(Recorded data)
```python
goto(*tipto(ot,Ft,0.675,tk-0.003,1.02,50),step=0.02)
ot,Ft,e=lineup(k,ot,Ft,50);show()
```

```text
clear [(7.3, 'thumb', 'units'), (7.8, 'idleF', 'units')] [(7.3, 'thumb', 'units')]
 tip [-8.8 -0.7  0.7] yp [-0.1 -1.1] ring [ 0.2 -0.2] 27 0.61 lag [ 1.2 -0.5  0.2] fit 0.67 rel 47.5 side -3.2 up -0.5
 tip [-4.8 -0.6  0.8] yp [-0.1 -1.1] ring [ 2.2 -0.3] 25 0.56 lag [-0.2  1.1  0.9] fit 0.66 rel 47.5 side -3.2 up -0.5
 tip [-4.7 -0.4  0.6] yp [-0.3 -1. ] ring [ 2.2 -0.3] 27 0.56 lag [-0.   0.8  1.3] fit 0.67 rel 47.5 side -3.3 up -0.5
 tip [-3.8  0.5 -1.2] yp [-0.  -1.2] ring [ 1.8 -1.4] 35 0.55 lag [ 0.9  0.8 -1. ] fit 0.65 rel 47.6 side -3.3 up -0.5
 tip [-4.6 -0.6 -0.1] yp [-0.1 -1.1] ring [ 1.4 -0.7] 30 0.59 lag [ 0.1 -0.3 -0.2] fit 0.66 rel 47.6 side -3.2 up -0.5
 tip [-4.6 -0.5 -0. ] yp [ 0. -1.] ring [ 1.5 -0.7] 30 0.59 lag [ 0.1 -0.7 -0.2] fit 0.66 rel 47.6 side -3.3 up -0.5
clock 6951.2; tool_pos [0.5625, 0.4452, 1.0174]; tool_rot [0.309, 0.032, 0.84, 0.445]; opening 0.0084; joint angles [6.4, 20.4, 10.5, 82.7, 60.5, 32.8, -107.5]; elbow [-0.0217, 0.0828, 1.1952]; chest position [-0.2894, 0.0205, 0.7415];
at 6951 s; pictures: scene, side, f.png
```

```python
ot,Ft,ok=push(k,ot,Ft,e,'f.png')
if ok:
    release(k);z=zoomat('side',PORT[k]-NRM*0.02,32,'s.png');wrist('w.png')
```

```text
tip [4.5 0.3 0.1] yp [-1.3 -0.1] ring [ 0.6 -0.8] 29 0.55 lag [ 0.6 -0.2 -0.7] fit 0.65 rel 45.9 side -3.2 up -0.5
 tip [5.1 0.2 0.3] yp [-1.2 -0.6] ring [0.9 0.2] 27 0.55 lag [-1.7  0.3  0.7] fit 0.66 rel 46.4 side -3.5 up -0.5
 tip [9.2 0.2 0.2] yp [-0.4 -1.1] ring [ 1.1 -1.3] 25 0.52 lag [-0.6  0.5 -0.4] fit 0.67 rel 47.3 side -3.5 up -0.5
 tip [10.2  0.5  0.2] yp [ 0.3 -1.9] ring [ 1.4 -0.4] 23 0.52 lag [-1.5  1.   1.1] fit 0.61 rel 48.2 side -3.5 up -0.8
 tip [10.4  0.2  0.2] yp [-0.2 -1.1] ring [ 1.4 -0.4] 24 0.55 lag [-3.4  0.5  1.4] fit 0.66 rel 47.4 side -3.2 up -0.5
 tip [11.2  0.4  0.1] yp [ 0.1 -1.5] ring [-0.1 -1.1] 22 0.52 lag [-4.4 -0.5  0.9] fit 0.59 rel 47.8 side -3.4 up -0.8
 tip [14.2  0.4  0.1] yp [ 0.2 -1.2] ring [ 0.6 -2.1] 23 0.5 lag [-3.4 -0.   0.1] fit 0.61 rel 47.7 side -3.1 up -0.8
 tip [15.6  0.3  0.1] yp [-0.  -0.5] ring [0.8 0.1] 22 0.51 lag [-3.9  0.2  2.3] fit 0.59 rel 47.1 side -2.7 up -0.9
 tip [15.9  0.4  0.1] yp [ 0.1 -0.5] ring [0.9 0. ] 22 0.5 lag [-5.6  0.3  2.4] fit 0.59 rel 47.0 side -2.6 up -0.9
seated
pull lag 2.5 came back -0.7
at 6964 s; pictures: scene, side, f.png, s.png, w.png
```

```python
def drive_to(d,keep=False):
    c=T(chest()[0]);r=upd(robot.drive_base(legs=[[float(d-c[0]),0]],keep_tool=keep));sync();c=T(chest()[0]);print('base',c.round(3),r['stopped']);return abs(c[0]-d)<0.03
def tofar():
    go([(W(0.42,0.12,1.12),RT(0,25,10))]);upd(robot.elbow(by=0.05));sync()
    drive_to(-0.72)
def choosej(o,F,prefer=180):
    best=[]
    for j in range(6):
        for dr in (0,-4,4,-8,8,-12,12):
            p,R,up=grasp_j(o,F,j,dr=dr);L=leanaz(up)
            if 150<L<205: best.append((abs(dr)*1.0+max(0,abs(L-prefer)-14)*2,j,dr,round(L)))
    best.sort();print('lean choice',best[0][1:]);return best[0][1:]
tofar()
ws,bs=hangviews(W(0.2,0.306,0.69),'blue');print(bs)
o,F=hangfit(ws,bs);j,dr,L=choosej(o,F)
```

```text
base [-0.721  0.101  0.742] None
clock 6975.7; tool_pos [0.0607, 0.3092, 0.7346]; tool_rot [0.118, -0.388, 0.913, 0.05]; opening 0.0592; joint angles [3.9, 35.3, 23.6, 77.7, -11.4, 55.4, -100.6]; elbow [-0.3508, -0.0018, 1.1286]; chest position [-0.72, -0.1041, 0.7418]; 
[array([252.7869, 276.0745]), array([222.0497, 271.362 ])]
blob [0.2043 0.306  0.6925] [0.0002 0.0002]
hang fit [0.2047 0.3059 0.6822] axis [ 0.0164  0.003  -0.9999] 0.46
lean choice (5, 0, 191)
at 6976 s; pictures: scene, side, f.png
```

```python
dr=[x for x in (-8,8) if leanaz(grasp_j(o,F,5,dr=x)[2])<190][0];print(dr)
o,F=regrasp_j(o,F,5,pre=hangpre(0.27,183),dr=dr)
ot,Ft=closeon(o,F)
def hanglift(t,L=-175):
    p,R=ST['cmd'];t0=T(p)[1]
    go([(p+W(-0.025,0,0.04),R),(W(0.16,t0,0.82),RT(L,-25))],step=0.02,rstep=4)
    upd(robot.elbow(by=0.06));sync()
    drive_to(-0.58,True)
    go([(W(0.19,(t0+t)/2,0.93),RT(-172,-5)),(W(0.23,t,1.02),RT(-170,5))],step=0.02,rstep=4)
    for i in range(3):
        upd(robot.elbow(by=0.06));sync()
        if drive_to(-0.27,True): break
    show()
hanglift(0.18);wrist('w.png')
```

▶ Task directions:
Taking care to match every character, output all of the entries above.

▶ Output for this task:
```python
goto(*tipto(ot,Ft,0.675,tk-0.003,1.02,50),step=0.02)
ot,Ft,e=lineup(k,ot,Ft,50);show()
```

```text
clear [(7.3, 'thumb', 'units'), (7.8, 'idleF', 'units')] [(7.3, 'thumb', 'units')]
 tip [-8.8 -0.7  0.7] yp [-0.1 -1.1] ring [ 0.2 -0.2] 27 0.61 lag [ 1.2 -0.5  0.2] fit 0.67 rel 47.5 side -3.2 up -0.5
 tip [-4.8 -0.6  0.8] yp [-0.1 -1.1] ring [ 2.2 -0.3] 25 0.56 lag [-0.2  1.1  0.9] fit 0.66 rel 47.5 side -3.2 up -0.5
 tip [-4.7 -0.4  0.6] yp [-0.3 -1. ] ring [ 2.2 -0.3] 27 0.56 lag [-0.   0.8  1.3] fit 0.67 rel 47.5 side -3.3 up -0.5
 tip [-3.8  0.5 -1.2] yp [-0.  -1.2] ring [ 1.8 -1.4] 35 0.55 lag [ 0.9  0.8 -1. ] fit 0.65 rel 47.6 side -3.3 up -0.5
 tip [-4.6 -0.6 -0.1] yp [-0.1 -1.1] ring [ 1.4 -0.7] 30 0.59 lag [ 0.1 -0.3 -0.2] fit 0.66 rel 47.6 side -3.2 up -0.5
 tip [-4.6 -0.5 -0. ] yp [ 0. -1.] ring [ 1.5 -0.7] 30 0.59 lag [ 0.1 -0.7 -0.2] fit 0.66 rel 47.6 side -3.3 up -0.5
clock 6951.2; tool_pos [0.5625, 0.4452, 1.0174]; tool_rot [0.309, 0.032, 0.84, 0.445]; opening 0.0084; joint angles [6.4, 20.4, 10.5, 82.7, 60.5, 32.8, -107.5]; elbow [-0.0217, 0.0828, 1.1952]; chest position [-0.2894, 0.0205, 0.7415];
at 6951 s; pictures: scene, side, f.png
```

```python
ot,Ft,ok=push(k,ot,Ft,e,'f.png')
if ok:
    release(k);z=zoomat('side',PORT[k]-NRM*0.02,32,'s.png');wrist('w.png')
```

```text
tip [4.5 0.3 0.1] yp [-1.3 -0.1] ring [ 0.6 -0.8] 29 0.55 lag [ 0.6 -0.2 -0.7] fit 0.65 rel 45.9 side -3.2 up -0.5
 tip [5.1 0.2 0.3] yp [-1.2 -0.6] ring [0.9 0.2] 27 0.55 lag [-1.7  0.3  0.7] fit 0.66 rel 46.4 side -3.5 up -0.5
 tip [9.2 0.2 0.2] yp [-0.4 -1.1] ring [ 1.1 -1.3] 25 0.52 lag [-0.6  0.5 -0.4] fit 0.67 rel 47.3 side -3.5 up -0.5
 tip [10.2  0.5  0.2] yp [ 0.3 -1.9] ring [ 1.4 -0.4] 23 0.52 lag [-1.5  1.   1.1] fit 0.61 rel 48.2 side -3.5 up -0.8
 tip [10.4  0.2  0.2] yp [-0.2 -1.1] ring [ 1.4 -0.4] 24 0.55 lag [-3.4  0.5  1.4] fit 0.66 rel 47.4 side -3.2 up -0.5
 tip [11.2  0.4  0.1] yp [ 0.1 -1.5] ring [-0.1 -1.1] 22 0.52 lag [-4.4 -0.5  0.9] fit 0.59 rel 47.8 side -3.4 up -0.8
 tip [14.2  0.4  0.1] yp [ 0.2 -1.2] ring [ 0.6 -2.1] 23 0.5 lag [-3.4 -0.   0.1] fit 0.61 rel 47.7 side -3.1 up -0.8
 tip [15.6  0.3  0.1] yp [-0.  -0.5] ring [0.8 0.1] 22 0.51 lag [-3.9  0.2  2.3] fit 0.59 rel 47.1 side -2.7 up -0.9
 tip [15.9  0.4  0.1] yp [ 0.1 -0.5] ring [0.9 0. ] 22 0.5 lag [-5.6  0.3  2.4] fit 0.59 rel 47.0 side -2.6 up -0.9
seated
pull lag 2.5 came back -0.7
at 6964 s; pictures: scene, side, f.png, s.png, w.png
```

```python
def drive_to(d,keep=False):
    c=T(chest()[0]);r=upd(robot.drive_base(legs=[[float(d-c[0]),0]],keep_tool=keep));sync();c=T(chest()[0]);print('base',c.round(3),r['stopped']);return abs(c[0]-d)<0.03
def tofar():
    go([(W(0.42,0.12,1.12),RT(0,25,10))]);upd(robot.elbow(by=0.05));sync()
    drive_to(-0.72)
def choosej(o,F,prefer=180):
    best=[]
    for j in range(6):
        for dr in (0,-4,4,-8,8,-12,12):
            p,R,up=grasp_j(o,F,j,dr=dr);L=leanaz(up)
            if 150<L<205: best.append((abs(dr)*1.0+max(0,abs(L-prefer)-14)*2,j,dr,round(L)))
    best.sort();print('lean choice',best[0][1:]);return best[0][1:]
tofar()
ws,bs=hangviews(W(0.2,0.306,0.69),'blue');print(bs)
o,F=hangfit(ws,bs);j,dr,L=choosej(o,F)
```

```text
base [-0.721  0.101  0.742] None
clock 6975.7; tool_pos [0.0607, 0.3092, 0.7346]; tool_rot [0.118, -0.388, 0.913, 0.05]; opening 0.0592; joint angles [3.9, 35.3, 23.6, 77.7, -11.4, 55.4, -100.6]; elbow [-0.3508, -0.0018, 1.1286]; chest position [-0.72, -0.1041, 0.7418]; 
[array([252.7869, 276.0745]), array([222.0497, 271.362 ])]
blob [0.2043 0.306  0.6925] [0.0002 0.0002]
hang fit [0.2047 0.3059 0.6822] axis [ 0.0164  0.003  -0.9999] 0.46
lean choice (5, 0, 191)
at 6976 s; pictures: scene, side, f.png
```

```python
dr=[x for x in (-8,8) if leanaz(grasp_j(o,F,5,dr=x)[2])<190][0];print(dr)
o,F=regrasp_j(o,F,5,pre=hangpre(0.27,183),dr=dr)
ot,Ft=closeon(o,F)
def hanglift(t,L=-175):
    p,R=ST['cmd'];t0=T(p)[1]
    go([(p+W(-0.025,0,0.04),R),(W(0.16,t0,0.82),RT(L,-25))],step=0.02,rstep=4)
    upd(robot.elbow(by=0.06));sync()
    drive_to(-0.58,True)
    go([(W(0.19,(t0+t)/2,0.93),RT(-172,-5)),(W(0.23,t,1.02),RT(-170,5))],step=0.02,rstep=4)
    for i in range(3):
        upd(robot.elbow(by=0.06));sync()
        if drive_to(-0.27,True): break
    show()
hanglift(0.18);wrist('w.png')
```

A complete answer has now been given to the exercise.